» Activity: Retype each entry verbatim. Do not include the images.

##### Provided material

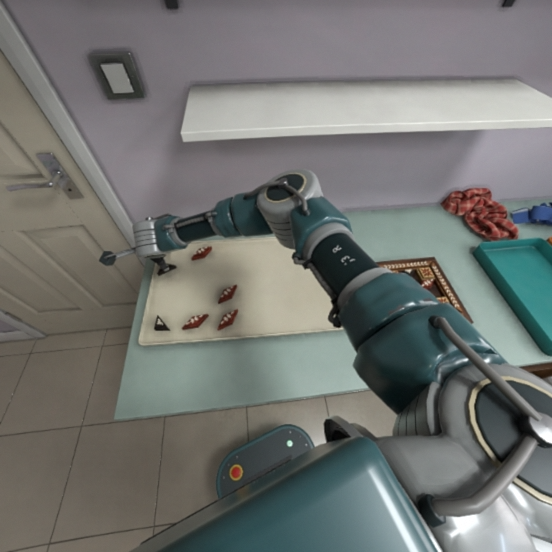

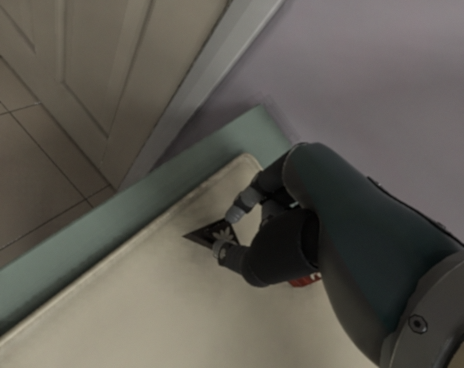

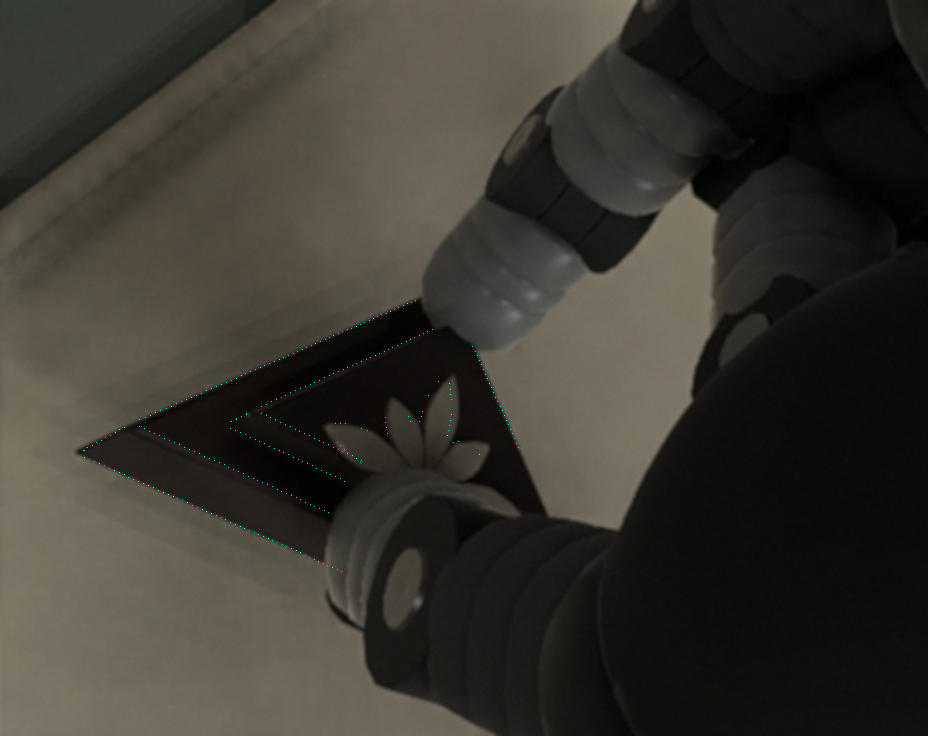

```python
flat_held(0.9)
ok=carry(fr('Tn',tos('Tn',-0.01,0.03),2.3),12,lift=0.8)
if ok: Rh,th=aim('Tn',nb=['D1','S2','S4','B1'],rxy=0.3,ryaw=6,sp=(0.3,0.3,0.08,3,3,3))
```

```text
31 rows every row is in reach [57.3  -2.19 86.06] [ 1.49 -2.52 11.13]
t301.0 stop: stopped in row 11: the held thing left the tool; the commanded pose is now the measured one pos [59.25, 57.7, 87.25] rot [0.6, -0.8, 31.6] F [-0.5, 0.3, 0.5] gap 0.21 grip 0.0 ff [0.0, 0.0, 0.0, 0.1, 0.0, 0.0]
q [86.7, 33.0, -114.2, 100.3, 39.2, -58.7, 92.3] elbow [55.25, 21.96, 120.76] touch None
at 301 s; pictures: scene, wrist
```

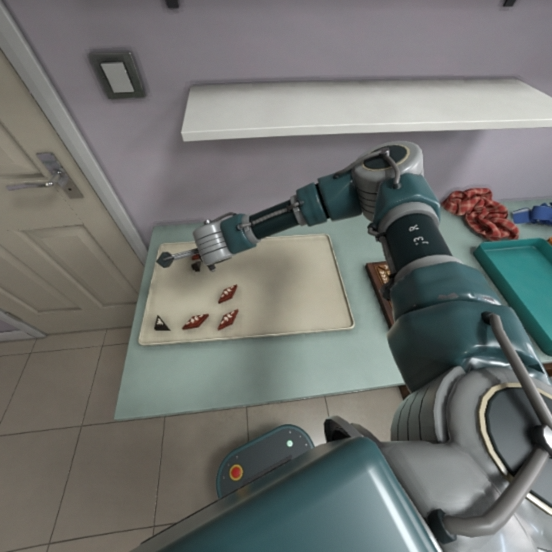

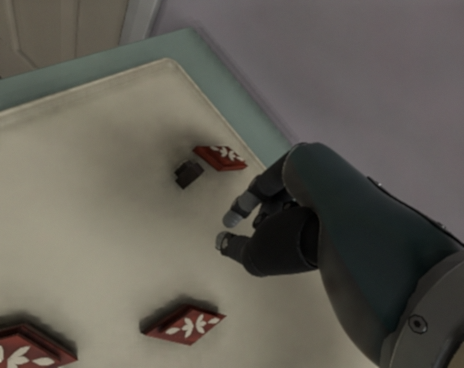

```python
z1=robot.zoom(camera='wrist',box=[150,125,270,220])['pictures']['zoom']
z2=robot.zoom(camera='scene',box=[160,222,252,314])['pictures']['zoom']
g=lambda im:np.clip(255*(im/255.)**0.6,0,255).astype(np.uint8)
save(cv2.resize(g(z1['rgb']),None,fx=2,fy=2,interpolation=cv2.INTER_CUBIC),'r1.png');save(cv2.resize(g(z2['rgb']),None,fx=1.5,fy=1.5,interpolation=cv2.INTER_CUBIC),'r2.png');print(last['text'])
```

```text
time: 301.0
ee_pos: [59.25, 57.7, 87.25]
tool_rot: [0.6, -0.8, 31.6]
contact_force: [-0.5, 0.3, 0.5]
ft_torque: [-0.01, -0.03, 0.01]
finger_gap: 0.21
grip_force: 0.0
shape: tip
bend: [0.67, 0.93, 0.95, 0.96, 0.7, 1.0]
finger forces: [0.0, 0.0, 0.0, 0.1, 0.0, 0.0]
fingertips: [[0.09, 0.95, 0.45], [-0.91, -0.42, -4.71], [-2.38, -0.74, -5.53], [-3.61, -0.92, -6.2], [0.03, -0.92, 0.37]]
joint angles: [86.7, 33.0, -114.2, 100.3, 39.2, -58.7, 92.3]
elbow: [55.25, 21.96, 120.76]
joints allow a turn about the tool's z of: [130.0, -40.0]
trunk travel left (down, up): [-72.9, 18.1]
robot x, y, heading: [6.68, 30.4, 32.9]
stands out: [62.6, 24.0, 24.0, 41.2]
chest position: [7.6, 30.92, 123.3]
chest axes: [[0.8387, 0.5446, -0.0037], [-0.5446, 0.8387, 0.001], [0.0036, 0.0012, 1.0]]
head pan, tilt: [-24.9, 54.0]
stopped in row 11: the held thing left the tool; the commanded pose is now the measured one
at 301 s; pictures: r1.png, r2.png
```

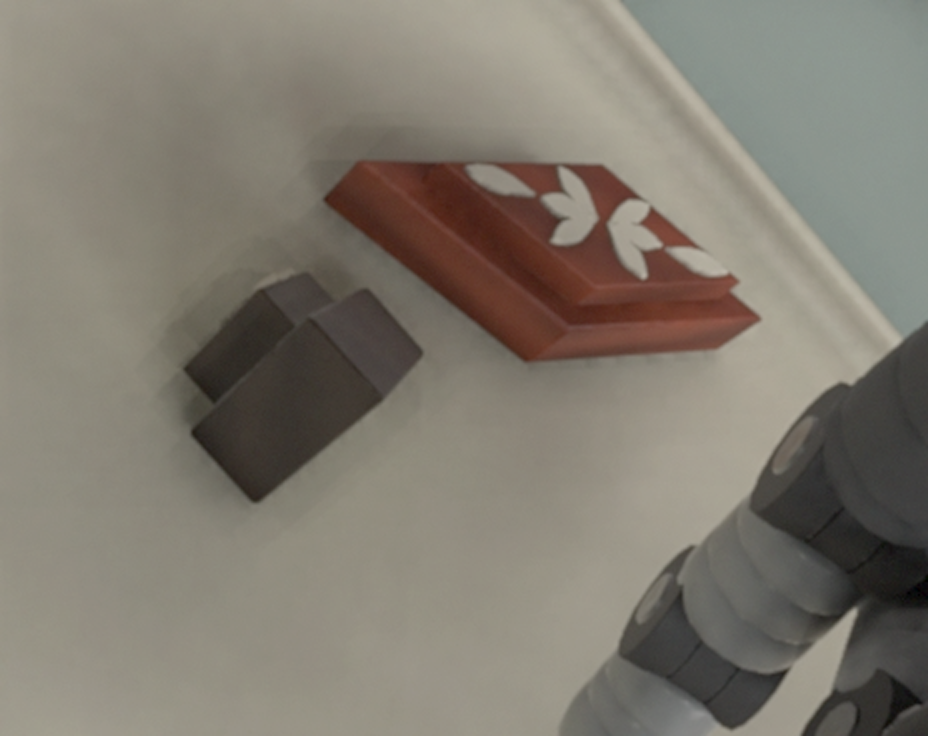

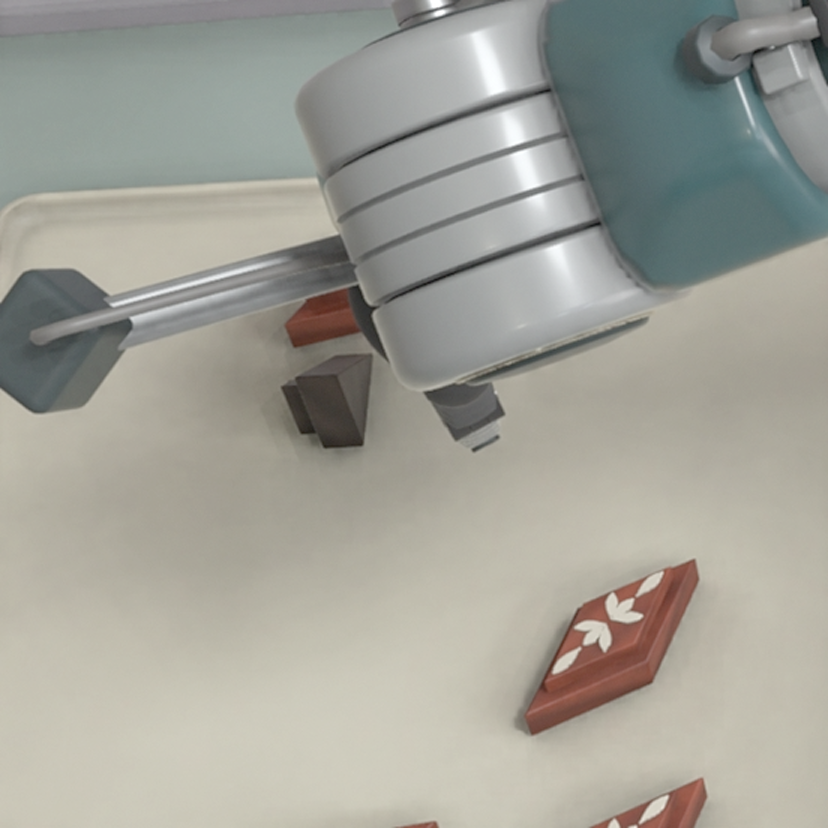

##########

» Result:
```python
flat_held(0.9)
ok=carry(fr('Tn',tos('Tn',-0.01,0.03),2.3),12,lift=0.8)
if ok: Rh,th=aim('Tn',nb=['D1','S2','S4','B1'],rxy=0.3,ryaw=6,sp=(0.3,0.3,0.08,3,3,3))
```

```text
31 rows every row is in reach [57.3  -2.19 86.06] [ 1.49 -2.52 11.13]
t301.0 stop: stopped in row 11: the held thing left the tool; the commanded pose is now the measured one pos [59.25, 57.7, 87.25] rot [0.6, -0.8, 31.6] F [-0.5, 0.3, 0.5] gap 0.21 grip 0.0 ff [0.0, 0.0, 0.0, 0.1, 0.0, 0.0]
q [86.7, 33.0, -114.2, 100.3, 39.2, -58.7, 92.3] elbow [55.25, 21.96, 120.76] touch None
at 301 s; pictures: scene, wrist
```



```python
z1=robot.zoom(camera='wrist',box=[150,125,270,220])['pictures']['zoom']
z2=robot.zoom(camera='scene',box=[160,222,252,314])['pictures']['zoom']
g=lambda im:np.clip(255*(im/255.)**0.6,0,255).astype(np.uint8)
save(cv2.resize(g(z1['rgb']),None,fx=2,fy=2,interpolation=cv2.INTER_CUBIC),'r1.png');save(cv2.resize(g(z2['rgb']),None,fx=1.5,fy=1.5,interpolation=cv2.INTER_CUBIC),'r2.png');print(last['text'])
```

```text
time: 301.0
ee_pos: [59.25, 57.7, 87.25]
tool_rot: [0.6, -0.8, 31.6]
contact_force: [-0.5, 0.3, 0.5]
ft_torque: [-0.01, -0.03, 0.01]
finger_gap: 0.21
grip_force: 0.0
shape: tip
bend: [0.67, 0.93, 0.95, 0.96, 0.7, 1.0]
finger forces: [0.0, 0.0, 0.0, 0.1, 0.0, 0.0]
fingertips: [[0.09, 0.95, 0.45], [-0.91, -0.42, -4.71], [-2.38, -0.74, -5.53], [-3.61, -0.92, -6.2], [0.03, -0.92, 0.37]]
joint angles: [86.7, 33.0, -114.2, 100.3, 39.2, -58.7, 92.3]
elbow: [55.25, 21.96, 120.76]
joints allow a turn about the tool's z of: [130.0, -40.0]
trunk travel left (down, up): [-72.9, 18.1]
robot x, y, heading: [6.68, 30.4, 32.9]
stands out: [62.6, 24.0, 24.0, 41.2]
chest position: [7.6, 30.92, 123.3]
chest axes: [[0.8387, 0.5446, -0.0037], [-0.5446, 0.8387, 0.001], [0.0036, 0.0012, 1.0]]
head pan, tilt: [-24.9, 54.0]
stopped in row 11: the held thing left the tool; the commanded pose is now the measured one
at 301 s; pictures: r1.png, r2.png
```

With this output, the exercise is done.